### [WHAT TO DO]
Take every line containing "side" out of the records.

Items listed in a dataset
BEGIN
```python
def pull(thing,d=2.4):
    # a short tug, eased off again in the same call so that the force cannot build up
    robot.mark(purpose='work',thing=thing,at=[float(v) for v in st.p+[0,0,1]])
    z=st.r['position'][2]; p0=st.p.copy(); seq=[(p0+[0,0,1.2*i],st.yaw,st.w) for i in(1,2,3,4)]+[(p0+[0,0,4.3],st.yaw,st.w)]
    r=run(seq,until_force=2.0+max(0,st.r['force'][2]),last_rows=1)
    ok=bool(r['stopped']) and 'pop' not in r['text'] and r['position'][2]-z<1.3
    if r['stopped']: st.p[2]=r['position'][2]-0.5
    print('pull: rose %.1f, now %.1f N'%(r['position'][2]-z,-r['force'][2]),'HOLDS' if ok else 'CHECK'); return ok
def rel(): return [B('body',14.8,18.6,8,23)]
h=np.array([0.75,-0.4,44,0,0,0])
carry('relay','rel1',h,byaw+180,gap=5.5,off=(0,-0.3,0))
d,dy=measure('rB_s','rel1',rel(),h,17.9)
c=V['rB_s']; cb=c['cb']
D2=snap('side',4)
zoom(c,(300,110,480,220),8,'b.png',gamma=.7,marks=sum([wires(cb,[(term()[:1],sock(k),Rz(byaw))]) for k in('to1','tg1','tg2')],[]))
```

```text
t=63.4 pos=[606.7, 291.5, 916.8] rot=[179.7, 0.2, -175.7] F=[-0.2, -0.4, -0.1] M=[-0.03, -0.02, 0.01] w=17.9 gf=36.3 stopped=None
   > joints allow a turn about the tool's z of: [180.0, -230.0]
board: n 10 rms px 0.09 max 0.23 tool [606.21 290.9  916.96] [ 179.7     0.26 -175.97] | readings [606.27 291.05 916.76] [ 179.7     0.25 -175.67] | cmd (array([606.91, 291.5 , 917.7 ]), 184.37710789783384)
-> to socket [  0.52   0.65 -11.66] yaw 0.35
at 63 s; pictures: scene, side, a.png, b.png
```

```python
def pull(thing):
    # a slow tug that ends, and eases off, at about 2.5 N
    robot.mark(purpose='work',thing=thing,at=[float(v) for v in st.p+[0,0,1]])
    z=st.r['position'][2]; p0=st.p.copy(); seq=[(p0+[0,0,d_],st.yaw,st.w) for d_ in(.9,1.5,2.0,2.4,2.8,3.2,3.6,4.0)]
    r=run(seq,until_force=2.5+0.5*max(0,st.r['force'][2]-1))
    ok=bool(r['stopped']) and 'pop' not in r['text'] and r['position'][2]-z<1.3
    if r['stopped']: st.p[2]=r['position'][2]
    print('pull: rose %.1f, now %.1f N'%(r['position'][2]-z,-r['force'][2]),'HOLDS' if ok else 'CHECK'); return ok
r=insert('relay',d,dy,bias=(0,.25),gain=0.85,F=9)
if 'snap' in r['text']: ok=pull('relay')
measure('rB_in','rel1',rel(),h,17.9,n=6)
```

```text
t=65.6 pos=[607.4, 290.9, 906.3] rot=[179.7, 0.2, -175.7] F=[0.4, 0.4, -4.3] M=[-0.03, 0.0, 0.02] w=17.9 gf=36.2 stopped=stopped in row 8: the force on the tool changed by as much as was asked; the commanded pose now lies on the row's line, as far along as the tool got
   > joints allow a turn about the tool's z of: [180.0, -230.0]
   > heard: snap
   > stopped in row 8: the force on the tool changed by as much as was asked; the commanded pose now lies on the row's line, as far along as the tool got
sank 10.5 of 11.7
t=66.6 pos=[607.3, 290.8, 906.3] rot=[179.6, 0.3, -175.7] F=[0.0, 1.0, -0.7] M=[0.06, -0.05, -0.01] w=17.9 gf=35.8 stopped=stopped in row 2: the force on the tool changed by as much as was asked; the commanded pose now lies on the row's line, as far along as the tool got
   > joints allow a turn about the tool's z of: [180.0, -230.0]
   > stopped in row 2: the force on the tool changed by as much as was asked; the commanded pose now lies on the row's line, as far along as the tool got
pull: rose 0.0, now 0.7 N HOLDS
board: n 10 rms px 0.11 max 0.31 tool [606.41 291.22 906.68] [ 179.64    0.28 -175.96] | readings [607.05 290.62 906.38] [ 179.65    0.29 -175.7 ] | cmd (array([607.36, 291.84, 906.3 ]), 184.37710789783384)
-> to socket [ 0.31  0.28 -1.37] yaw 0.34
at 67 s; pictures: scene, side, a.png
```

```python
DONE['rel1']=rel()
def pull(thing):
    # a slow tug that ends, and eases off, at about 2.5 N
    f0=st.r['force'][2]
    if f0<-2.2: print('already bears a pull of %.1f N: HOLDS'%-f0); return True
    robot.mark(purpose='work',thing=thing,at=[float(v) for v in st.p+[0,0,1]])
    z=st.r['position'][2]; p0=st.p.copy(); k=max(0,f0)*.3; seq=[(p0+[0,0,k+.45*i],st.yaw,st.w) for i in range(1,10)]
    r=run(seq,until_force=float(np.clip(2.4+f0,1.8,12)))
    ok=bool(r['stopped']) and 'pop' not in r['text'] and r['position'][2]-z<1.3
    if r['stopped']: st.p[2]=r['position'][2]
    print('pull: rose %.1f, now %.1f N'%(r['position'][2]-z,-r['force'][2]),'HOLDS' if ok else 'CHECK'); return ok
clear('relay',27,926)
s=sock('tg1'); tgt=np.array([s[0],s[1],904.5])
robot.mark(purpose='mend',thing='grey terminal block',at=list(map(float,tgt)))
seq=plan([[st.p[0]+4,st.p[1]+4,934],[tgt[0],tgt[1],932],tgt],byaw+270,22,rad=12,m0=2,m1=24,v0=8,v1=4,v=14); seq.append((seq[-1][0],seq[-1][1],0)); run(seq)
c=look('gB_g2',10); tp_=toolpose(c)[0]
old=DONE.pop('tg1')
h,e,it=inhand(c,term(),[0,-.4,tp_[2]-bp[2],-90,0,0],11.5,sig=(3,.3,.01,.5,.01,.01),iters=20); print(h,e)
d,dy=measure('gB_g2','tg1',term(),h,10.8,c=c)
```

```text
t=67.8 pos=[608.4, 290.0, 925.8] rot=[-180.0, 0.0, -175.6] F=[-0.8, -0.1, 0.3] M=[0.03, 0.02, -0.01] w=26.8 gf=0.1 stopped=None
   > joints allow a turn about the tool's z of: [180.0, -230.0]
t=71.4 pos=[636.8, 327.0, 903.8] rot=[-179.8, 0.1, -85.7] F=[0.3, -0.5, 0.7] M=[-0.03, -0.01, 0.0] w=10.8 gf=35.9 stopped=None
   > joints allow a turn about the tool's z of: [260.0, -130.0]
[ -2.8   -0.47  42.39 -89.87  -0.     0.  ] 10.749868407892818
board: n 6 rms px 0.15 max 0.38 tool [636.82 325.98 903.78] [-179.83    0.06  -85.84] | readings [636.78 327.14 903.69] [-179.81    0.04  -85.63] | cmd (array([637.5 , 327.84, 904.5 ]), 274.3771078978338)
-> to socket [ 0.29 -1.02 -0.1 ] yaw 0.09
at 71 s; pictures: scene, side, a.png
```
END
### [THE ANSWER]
D2=snap('side',4)
at 63 s; pictures: scene, side, a.png, b.png
at 67 s; pictures: scene, side, a.png
at 71 s; pictures: scene, side, a.png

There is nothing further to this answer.